Question

The area of a loop of the curve \[r = a\sin 3\theta\] is:
A. \[\dfrac{{\pi {a^2}}}{2}\]
B. \[\dfrac{{\pi {a^2}}}{6}\]
C. \[\dfrac{{\pi {a^2}}}{8}\]
D. \[\dfrac{{\pi {a^2}}}{{12}}\]

Answer 1

Hint: In this problem, first we need to find the upper and lower limits of the first loop of the curve. Then, apply the formula for the area under the curve in polar coordinates to obtain the area of the first loop.

Complete step-by-step answer:
The diagram of the curve \[r = a\sin 3\theta\] is shown below.
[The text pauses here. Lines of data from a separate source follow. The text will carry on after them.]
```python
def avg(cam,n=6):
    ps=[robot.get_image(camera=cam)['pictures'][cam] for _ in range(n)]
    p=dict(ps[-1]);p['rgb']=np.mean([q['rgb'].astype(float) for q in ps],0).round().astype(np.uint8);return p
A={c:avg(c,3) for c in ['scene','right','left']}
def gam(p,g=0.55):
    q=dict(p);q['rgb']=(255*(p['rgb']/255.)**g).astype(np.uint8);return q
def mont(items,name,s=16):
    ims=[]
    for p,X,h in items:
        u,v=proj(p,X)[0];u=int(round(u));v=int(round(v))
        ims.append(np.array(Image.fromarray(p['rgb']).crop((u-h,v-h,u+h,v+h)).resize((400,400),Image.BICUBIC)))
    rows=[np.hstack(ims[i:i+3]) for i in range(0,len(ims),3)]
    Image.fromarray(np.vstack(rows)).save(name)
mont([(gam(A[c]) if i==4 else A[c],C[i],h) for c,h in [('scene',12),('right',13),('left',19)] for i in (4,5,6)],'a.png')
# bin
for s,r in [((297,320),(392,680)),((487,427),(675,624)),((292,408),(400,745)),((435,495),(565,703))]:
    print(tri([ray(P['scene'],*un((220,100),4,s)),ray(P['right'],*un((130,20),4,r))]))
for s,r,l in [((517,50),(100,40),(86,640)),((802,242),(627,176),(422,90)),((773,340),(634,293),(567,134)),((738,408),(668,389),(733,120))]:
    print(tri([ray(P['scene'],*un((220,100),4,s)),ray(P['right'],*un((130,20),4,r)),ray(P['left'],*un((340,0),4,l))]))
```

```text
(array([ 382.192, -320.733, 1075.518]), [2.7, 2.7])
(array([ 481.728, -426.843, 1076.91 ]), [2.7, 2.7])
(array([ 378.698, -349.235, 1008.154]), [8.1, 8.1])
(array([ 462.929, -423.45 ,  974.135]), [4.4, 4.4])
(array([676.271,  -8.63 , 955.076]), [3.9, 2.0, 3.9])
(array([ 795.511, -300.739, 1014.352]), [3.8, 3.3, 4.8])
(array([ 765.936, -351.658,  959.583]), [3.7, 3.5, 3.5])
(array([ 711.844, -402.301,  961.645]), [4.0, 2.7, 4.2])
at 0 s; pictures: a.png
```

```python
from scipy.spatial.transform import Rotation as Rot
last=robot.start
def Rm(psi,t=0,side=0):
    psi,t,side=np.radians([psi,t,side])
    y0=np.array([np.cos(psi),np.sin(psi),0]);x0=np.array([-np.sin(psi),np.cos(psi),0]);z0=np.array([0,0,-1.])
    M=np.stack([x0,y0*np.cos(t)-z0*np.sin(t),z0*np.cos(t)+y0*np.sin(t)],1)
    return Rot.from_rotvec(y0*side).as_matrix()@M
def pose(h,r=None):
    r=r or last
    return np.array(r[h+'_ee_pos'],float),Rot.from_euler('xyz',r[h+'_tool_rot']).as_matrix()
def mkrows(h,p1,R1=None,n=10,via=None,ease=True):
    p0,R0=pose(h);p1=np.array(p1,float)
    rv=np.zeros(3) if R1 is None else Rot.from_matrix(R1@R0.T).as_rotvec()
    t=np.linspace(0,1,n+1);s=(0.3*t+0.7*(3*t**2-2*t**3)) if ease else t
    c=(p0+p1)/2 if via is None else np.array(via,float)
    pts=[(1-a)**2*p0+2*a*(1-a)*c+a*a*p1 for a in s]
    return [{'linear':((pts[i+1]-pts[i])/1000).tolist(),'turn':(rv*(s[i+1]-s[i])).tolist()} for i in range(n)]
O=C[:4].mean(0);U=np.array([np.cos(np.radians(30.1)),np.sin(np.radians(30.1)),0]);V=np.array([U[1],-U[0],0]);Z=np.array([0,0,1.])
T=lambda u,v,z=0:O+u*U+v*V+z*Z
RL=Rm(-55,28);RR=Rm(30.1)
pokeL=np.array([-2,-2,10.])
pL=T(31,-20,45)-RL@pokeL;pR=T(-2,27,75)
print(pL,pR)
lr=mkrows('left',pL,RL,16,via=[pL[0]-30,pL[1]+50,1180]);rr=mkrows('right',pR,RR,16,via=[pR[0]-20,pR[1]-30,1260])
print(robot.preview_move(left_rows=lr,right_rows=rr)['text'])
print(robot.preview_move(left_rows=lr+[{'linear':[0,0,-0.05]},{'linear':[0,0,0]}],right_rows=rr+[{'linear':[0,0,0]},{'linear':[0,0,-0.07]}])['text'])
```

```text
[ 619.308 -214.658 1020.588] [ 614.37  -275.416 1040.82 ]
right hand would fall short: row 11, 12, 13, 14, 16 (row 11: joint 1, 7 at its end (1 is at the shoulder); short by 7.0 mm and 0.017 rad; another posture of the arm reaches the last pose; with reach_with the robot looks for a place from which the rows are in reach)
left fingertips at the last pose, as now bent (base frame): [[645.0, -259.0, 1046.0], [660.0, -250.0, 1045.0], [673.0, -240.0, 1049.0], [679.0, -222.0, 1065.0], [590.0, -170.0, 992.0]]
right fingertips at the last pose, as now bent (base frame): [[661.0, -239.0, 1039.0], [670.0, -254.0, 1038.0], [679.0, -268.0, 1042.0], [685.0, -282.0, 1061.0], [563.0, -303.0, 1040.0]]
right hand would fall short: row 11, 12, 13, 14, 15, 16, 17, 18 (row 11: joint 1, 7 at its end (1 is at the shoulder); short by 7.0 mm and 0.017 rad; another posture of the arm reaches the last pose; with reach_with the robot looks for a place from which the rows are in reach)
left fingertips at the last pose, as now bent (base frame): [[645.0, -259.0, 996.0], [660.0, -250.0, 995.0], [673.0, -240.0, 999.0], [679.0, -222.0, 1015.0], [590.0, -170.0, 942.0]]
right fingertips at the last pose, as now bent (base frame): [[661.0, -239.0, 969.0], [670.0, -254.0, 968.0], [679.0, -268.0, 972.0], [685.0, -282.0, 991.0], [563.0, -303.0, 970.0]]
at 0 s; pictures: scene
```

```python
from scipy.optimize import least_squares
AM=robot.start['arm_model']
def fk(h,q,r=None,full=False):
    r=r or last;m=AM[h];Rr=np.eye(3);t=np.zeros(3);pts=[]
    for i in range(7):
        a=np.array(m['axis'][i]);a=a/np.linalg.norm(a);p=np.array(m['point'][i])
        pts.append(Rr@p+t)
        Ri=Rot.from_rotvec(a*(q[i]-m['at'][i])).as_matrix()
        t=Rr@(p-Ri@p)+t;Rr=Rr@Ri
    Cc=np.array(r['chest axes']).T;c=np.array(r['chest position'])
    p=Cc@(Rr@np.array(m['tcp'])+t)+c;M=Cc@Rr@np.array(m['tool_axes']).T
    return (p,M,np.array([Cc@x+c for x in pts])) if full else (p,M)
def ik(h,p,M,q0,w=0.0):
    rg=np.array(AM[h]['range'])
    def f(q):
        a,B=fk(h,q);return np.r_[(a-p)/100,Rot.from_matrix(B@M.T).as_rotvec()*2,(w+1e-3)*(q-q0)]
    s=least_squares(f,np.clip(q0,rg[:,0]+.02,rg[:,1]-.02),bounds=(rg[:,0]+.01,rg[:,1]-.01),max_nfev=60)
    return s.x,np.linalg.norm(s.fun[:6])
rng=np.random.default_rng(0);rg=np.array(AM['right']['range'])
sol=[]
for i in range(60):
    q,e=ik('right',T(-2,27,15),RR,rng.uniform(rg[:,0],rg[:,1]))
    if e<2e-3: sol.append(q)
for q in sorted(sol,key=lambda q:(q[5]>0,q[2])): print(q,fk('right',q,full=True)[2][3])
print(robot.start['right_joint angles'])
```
From the above figure, it can be observed that the curve\[ r = a\sin 3\theta \] consists of three loops.
Substitute 0 for \[r\] in the equation of the curve \[r = a\sin 3\theta \] to obtain the upper and lower limits of the loop.
\[
  \,\,\,\,\,\,0 = a\sin 3\theta \\
   \Rightarrow \sin 3\theta = 0 \\
   \Rightarrow 3\theta = 0\,\,{\text{or}}\,\,\pi \\
   \Rightarrow \theta = 0\,\,{\text{or}}\,\,\dfrac{\pi }{3} \\
\]
Here, 0 is the lower limits and \[\dfrac{\pi }{3}\] is the upper limit of the first loop.
Now, the area \[A\] of the first loop is calculated as follows:
\[
  \,\,\,\,\,\,A = \dfrac{1}{2}\int_0^{\dfrac{\pi }{3}} {{r^2}d\theta } \\
   \Rightarrow A = \dfrac{1}{2}\int_0^{\dfrac{\pi }{3}} {{a^2}{{\sin }^2}3\theta d\theta } \\
   \Rightarrow A = \dfrac{{{a^2}}}{2}\int_0^{\dfrac{\pi }{3}} {{{\sin }^2}3\theta d\theta } \\
   \Rightarrow A = \dfrac{{{a^2}}}{2}\int_0^{\dfrac{\pi }{3}} {\left( {\dfrac{{1 - \cos 6\theta }}{2}} \right)d\theta } \,\,\,\,\,\,\,\,\,\,\,\,\,\,\,\,\,\,\,\,\,\,\,\,\,\,\,\,\,\,\,\,\,\,\,\,\,\,\,\left( {{{\sin }^2}\theta = \dfrac{{1 - \cos 2\theta }}{2}} \right) \\
\]
Further, solve the above integral as shown below.
\[
  \,\,\,\,\,\,\,A = \dfrac{{{a^2}}}{4}\int_0^{\dfrac{\pi }{3}} {\left( {1 - \cos 6\theta } \right)d\theta } \\
   \Rightarrow A = \dfrac{{{a^2}}}{4}\left[ {\theta - \dfrac{{\sin 6\theta }}{6}} \right]_0^{\dfrac{\pi }{3}} \\
   \Rightarrow A = \dfrac{{{a^2}}}{4}\left[ {\dfrac{\pi }{3} - \dfrac{{\sin 2\pi }}{6}} \right] \\
   \Rightarrow A = \dfrac{{{a^2}}}{4}\left[ {\dfrac{\pi }{3} - 0} \right] \\
   \Rightarrow A = \dfrac{{\pi {a^2}}}{{12}} \\
\]
Thus, the area of a loop of the curve \[r = a\sin 3\theta \] is \[\dfrac{{\pi {a^2}}}{{12}}\], hence, option (D) is correct answer.


Note: In this problem, there are three identical loops. The area of each loop is the same. While evaluating the integral, convert \[{\sin ^2}3\theta \] into \[\cos 6\theta \] using trigonometric identity.